At trial, the prosecution contended Morton had slain his wife of seven years after she refused to have sex with him on the night of 12 August, his 32nd birthday. Morton maintained he had nothing to do with his wife’s death and said an intruder must have killed her after he left for work early on the morning of 13 August.

In 2005, Morton’s defence team asked the state to test DNA on a variety of items, including a blood-stained bandanna found by police the day after the murder at an abandoned construction site close to the Morton home.
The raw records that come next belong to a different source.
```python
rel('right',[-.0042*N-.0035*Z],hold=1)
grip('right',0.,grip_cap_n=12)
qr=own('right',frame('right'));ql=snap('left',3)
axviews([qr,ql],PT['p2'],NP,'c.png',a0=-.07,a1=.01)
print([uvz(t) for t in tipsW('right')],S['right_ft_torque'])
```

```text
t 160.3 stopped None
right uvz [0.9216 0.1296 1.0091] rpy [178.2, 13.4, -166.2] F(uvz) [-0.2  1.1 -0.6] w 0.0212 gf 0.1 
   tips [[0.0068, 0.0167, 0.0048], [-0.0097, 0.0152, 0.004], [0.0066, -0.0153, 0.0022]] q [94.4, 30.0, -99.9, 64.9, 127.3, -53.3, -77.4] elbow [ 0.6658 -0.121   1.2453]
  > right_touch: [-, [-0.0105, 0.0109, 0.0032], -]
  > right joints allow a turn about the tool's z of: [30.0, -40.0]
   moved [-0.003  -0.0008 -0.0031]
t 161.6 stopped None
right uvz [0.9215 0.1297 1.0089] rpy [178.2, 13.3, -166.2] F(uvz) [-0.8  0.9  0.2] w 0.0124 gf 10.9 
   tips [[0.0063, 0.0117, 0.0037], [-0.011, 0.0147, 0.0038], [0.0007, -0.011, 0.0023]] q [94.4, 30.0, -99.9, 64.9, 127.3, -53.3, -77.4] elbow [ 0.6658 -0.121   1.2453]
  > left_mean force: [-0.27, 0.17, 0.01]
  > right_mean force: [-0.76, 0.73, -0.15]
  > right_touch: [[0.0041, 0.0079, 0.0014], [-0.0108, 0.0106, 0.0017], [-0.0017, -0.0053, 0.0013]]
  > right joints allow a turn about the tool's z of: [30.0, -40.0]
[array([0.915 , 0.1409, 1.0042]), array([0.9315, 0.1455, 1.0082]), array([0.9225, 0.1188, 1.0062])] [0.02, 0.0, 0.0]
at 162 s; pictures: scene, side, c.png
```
The Williamson County district attorney blocked all requests for testing until 2010, when a Texas Appeals Court ordered that testing on the bandanna take place. In the summer of 2011, the test results revealed the bandanna contained Christine Morton’s blood and hair, along with the DNA of another man, Mark Alan Norwood, a felon with a long criminal record who worked in the Austin area as a carpet layer at the time of the murder.

Michael Morton was released from prison on 4 October 2011, and officially exonerated in December of that year. A month after Morton was freed, Norwood, 57, was arrested for Christine Morton’s killing. In March 2013, he was found guilty of her murder and sentenced to life in prison.

In October 2012, after an almost year-long investigation, the State Bar of Texas filed a disciplinary petition against Ken Anderson, the prosecutor in the Morton case (who became a Texas district judge in 2002), alleging he withheld various pieces of evidence from Morton’s attorneys, including a transcript of an August 1986 taped interview between the case’s lead investigator and Morton’s mother-in-law, in which she stated that Morton’s three-year-old son had told her in detail about witnessing his mother’s murder and said his father was not home at the time.